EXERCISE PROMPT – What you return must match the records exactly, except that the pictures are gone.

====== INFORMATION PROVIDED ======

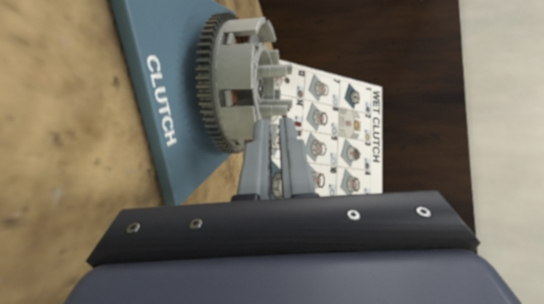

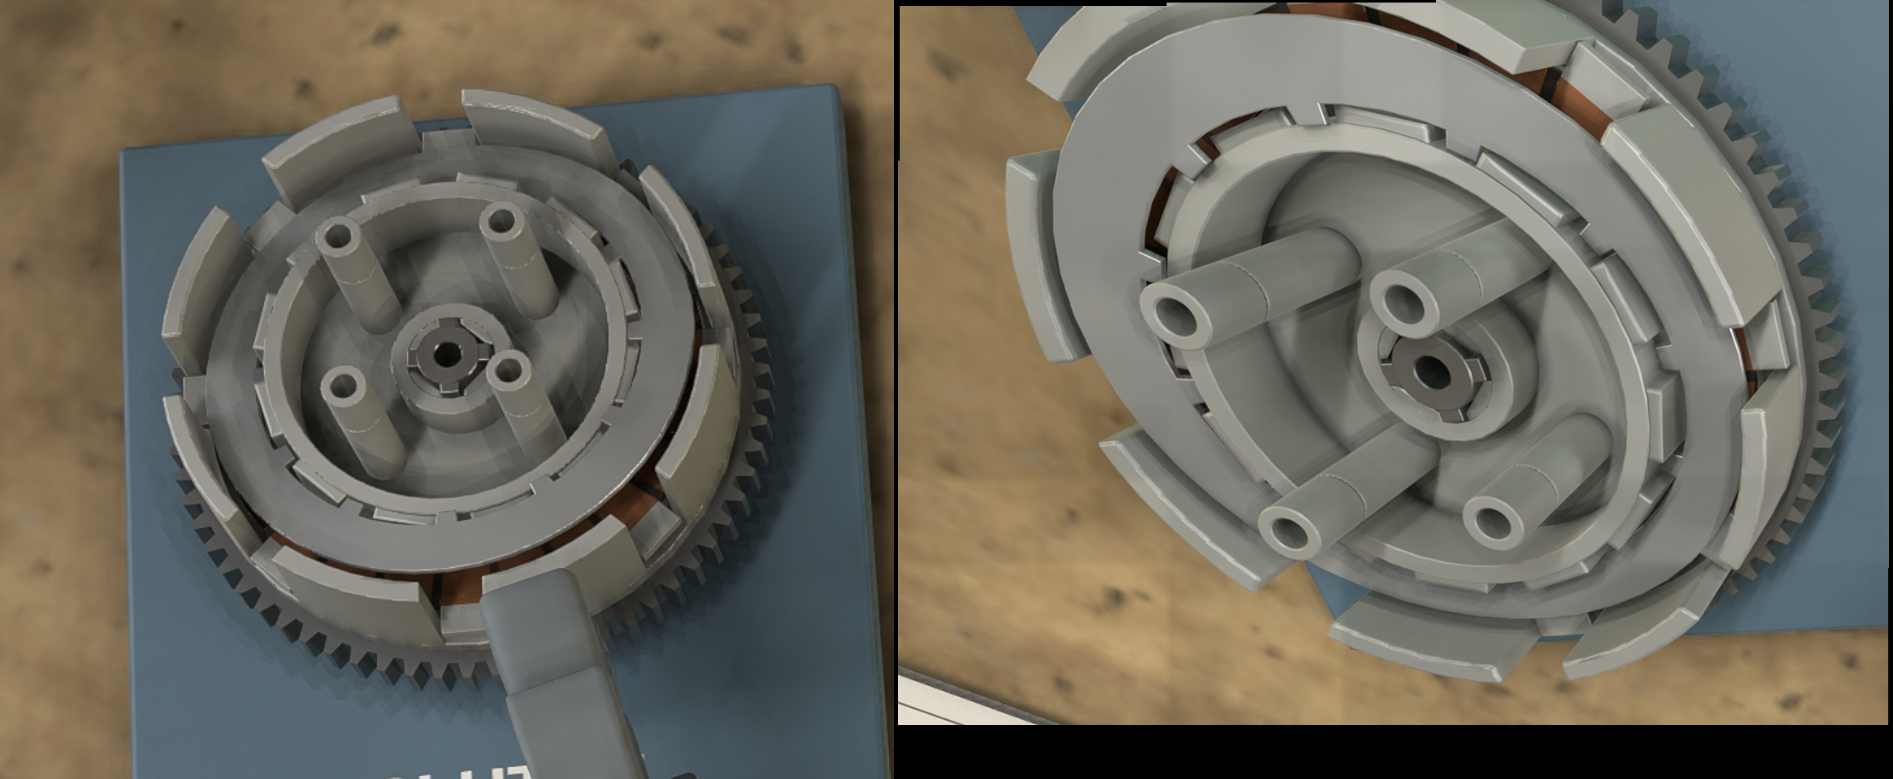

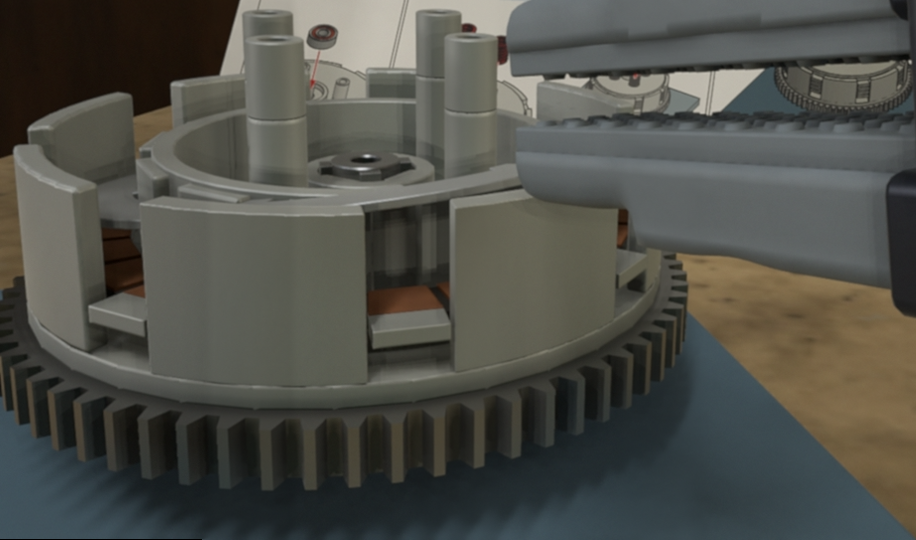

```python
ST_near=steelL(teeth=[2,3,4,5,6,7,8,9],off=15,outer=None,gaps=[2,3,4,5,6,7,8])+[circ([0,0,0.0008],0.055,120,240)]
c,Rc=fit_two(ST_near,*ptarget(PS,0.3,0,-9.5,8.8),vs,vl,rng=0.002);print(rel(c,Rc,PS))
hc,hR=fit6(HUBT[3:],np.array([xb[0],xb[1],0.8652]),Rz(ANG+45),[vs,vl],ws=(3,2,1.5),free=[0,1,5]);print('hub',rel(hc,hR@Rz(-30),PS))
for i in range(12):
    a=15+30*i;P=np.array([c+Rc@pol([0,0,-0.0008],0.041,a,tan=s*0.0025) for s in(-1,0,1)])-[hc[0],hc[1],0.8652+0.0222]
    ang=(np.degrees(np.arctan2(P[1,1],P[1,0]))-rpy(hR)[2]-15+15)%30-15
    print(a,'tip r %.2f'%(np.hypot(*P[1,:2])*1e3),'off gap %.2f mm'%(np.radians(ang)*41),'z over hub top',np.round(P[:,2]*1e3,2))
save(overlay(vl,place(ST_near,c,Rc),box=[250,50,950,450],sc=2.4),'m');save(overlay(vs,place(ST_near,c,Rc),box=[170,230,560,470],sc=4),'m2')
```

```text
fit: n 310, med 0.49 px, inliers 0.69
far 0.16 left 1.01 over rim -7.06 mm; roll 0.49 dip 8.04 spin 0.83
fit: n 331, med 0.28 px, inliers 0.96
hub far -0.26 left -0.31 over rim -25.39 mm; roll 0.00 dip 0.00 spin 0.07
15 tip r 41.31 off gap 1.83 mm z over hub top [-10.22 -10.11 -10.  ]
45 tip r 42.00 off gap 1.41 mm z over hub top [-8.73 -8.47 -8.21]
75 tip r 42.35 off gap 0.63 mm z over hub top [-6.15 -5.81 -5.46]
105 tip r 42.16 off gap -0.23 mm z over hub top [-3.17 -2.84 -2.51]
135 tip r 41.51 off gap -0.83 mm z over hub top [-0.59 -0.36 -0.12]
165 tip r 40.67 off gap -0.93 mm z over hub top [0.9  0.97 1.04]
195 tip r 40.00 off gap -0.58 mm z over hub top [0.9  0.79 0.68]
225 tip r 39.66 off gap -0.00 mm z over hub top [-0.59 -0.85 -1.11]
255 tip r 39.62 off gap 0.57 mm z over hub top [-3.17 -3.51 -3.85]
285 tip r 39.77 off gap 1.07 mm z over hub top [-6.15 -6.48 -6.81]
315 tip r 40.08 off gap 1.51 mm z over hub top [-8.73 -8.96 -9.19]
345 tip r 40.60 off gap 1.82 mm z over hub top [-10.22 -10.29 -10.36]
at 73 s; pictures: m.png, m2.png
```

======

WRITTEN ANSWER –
```python
ST_near=steelL(teeth=[2,3,4,5,6,7,8,9],off=15,outer=None,gaps=[2,3,4,5,6,7,8])+[circ([0,0,0.0008],0.055,120,240)]
c,Rc=fit_two(ST_near,*ptarget(PS,0.3,0,-9.5,8.8),vs,vl,rng=0.002);print(rel(c,Rc,PS))
hc,hR=fit6(HUBT[3:],np.array([xb[0],xb[1],0.8652]),Rz(ANG+45),[vs,vl],ws=(3,2,1.5),free=[0,1,5]);print('hub',rel(hc,hR@Rz(-30),PS))
for i in range(12):
    a=15+30*i;P=np.array([c+Rc@pol([0,0,-0.0008],0.041,a,tan=s*0.0025) for s in(-1,0,1)])-[hc[0],hc[1],0.8652+0.0222]
    ang=(np.degrees(np.arctan2(P[1,1],P[1,0]))-rpy(hR)[2]-15+15)%30-15
    print(a,'tip r %.2f'%(np.hypot(*P[1,:2])*1e3),'off gap %.2f mm'%(np.radians(ang)*41),'z over hub top',np.round(P[:,2]*1e3,2))
save(overlay(vl,place(ST_near,c,Rc),box=[250,50,950,450],sc=2.4),'m');save(overlay(vs,place(ST_near,c,Rc),box=[170,230,560,470],sc=4),'m2')
```

```text
fit: n 310, med 0.49 px, inliers 0.69
far 0.16 left 1.01 over rim -7.06 mm; roll 0.49 dip 8.04 spin 0.83
fit: n 331, med 0.28 px, inliers 0.96
hub far -0.26 left -0.31 over rim -25.39 mm; roll 0.00 dip 0.00 spin 0.07
15 tip r 41.31 off gap 1.83 mm z over hub top [-10.22 -10.11 -10.  ]
45 tip r 42.00 off gap 1.41 mm z over hub top [-8.73 -8.47 -8.21]
75 tip r 42.35 off gap 0.63 mm z over hub top [-6.15 -5.81 -5.46]
105 tip r 42.16 off gap -0.23 mm z over hub top [-3.17 -2.84 -2.51]
135 tip r 41.51 off gap -0.83 mm z over hub top [-0.59 -0.36 -0.12]
165 tip r 40.67 off gap -0.93 mm z over hub top [0.9  0.97 1.04]
195 tip r 40.00 off gap -0.58 mm z over hub top [0.9  0.79 0.68]
225 tip r 39.66 off gap -0.00 mm z over hub top [-0.59 -0.85 -1.11]
255 tip r 39.62 off gap 0.57 mm z over hub top [-3.17 -3.51 -3.85]
285 tip r 39.77 off gap 1.07 mm z over hub top [-6.15 -6.48 -6.81]
315 tip r 40.08 off gap 1.51 mm z over hub top [-8.73 -8.96 -9.19]
345 tip r 40.60 off gap 1.82 mm z over hub top [-10.22 -10.29 -10.36]
at 73 s; pictures: m.png, m2.png
```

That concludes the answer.